First off, a little background on me. While I'm still a teenager, I'm almost legally an adult which is quite scary. I guess you can say I'm a little lost in the world and I have not always been in the brightest of places. I struggle with a lot. People aren't always so nice and some can be very cruel. I don't fit in like a "right" puzzle piece. I'm constantly crumbling under the pressure to be everyone's so called "perfect." I tend to act like everything's alright but in reality everything's crashing down and I blame myself for it.
I think for everyone there are those few people that have something special about them and help you get through these rough years of life. You don't even have to know them personally but they mean a lot to you anyway.
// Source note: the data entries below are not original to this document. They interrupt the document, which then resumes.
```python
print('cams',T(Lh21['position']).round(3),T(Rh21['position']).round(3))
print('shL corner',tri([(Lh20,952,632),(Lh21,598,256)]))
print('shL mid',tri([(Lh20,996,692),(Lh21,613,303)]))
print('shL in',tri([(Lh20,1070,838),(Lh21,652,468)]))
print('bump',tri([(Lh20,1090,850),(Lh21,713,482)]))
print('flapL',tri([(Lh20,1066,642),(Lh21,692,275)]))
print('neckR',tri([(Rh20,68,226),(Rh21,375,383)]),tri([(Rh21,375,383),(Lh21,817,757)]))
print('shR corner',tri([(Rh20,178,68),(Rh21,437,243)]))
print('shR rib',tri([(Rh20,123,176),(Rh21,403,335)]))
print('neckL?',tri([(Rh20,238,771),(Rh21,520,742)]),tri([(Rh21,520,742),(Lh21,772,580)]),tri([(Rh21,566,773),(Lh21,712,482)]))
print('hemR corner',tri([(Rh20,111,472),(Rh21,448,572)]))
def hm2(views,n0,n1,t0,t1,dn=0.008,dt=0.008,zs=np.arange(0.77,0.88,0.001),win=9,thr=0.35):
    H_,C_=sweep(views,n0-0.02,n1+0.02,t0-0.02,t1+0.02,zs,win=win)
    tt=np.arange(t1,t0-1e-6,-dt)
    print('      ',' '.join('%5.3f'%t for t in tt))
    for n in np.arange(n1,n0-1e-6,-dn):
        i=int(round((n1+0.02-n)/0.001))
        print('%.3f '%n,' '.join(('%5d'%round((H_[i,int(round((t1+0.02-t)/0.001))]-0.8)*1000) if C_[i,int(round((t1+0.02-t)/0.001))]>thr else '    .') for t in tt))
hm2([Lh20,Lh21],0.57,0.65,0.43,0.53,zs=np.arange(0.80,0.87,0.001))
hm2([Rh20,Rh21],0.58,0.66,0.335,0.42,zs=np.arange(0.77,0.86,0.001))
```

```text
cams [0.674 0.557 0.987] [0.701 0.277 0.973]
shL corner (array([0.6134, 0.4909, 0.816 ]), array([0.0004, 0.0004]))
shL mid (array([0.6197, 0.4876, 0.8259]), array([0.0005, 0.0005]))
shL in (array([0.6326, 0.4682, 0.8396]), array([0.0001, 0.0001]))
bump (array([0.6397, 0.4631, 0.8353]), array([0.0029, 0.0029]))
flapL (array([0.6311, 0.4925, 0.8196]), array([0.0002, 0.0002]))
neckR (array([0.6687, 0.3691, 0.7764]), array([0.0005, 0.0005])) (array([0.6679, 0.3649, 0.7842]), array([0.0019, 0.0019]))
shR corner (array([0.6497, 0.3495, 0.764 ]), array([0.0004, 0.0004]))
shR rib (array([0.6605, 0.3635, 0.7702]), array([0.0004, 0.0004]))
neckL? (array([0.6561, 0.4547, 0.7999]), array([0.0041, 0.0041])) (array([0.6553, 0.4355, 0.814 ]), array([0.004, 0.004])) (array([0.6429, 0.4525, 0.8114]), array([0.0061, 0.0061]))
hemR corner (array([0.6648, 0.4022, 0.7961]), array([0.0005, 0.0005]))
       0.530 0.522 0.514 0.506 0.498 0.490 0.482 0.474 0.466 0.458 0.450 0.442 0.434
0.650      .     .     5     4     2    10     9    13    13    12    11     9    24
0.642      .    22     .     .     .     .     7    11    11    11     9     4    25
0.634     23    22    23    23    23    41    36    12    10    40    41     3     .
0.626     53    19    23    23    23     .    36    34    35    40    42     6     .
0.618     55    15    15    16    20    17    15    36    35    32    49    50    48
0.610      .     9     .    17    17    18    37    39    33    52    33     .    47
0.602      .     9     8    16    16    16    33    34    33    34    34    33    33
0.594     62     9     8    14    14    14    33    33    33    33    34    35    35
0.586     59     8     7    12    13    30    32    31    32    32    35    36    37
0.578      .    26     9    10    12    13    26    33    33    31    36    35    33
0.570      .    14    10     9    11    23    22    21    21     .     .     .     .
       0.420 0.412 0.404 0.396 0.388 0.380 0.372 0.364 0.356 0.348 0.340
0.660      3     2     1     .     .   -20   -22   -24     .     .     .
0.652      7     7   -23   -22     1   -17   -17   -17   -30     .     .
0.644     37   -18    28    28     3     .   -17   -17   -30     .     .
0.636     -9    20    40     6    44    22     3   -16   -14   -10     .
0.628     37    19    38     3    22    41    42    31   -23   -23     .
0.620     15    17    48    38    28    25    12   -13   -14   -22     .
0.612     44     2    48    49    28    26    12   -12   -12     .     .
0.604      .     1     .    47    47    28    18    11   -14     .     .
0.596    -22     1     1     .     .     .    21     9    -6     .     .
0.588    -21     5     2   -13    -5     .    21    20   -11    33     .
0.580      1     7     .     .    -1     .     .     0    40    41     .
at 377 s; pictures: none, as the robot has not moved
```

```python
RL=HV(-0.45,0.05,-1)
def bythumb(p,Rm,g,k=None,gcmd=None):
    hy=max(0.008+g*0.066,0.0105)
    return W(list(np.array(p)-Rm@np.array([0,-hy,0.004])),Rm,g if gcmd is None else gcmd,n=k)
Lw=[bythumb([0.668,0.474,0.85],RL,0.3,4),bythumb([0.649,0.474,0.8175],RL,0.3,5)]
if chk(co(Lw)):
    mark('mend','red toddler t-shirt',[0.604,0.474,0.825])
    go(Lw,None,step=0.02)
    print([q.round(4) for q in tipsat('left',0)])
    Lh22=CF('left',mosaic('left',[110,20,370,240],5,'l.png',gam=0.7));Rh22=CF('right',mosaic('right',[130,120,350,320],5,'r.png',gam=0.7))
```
Everything about their being makes you realize that there are good people out there and you are loved. They are the ones that you're blessed to have crossed paths with, even if it was just for a second. For me that person was and still is Sierra Deaton.
Just a few weeks ago, I gave Sierra my giving key with the word DREAM on it. She has taught me so much. If anything she's the biggest dreamer of all. She too has had her struggles before she even could even envision her dreams, yet overcame them. Even while trying to accomplish her dreams, she's faced trials that she surpassed, proving not only to herself that she's stronger than she thought but to the astonishment of everyone else also. She has taught me that problems, difficulties, circumstances etc. shouldn't stop someone from dreaming because all dreams are possible if you don't stop believing them (as cliche as that sounds)! She has taught me that despite all the bad evil and cruel things/people in the world, there are still people that are innately good. She's taught me kindness and positivity are key. Never let the world turn you into stone! She's so beyond talented as a performer but the beauty that flows from within her is what truly makes her special to me.
I remember holding on to my giving key necklace on the darkest of nights and repeating the word dream to myself and my mind automatically drew to her and that made me smile and hold on a little longer which is why I gave the key to her. I gave it to her because she's the dreamer that doesn't/didn't stop dreaming and I really do believe that her dream of impacting the world in a positive way is happening day by day.
Words can not express how thankful I am to know who she is and what she stands for. It has made me a better and stronger person. Little does she know how much that little piece of metal with that 5 letter word means to me and I hope it becomes something meaningful to her. She's not only taught me to dream but she has inspired me. There is not enough gratitude or love to capture what she's done for me.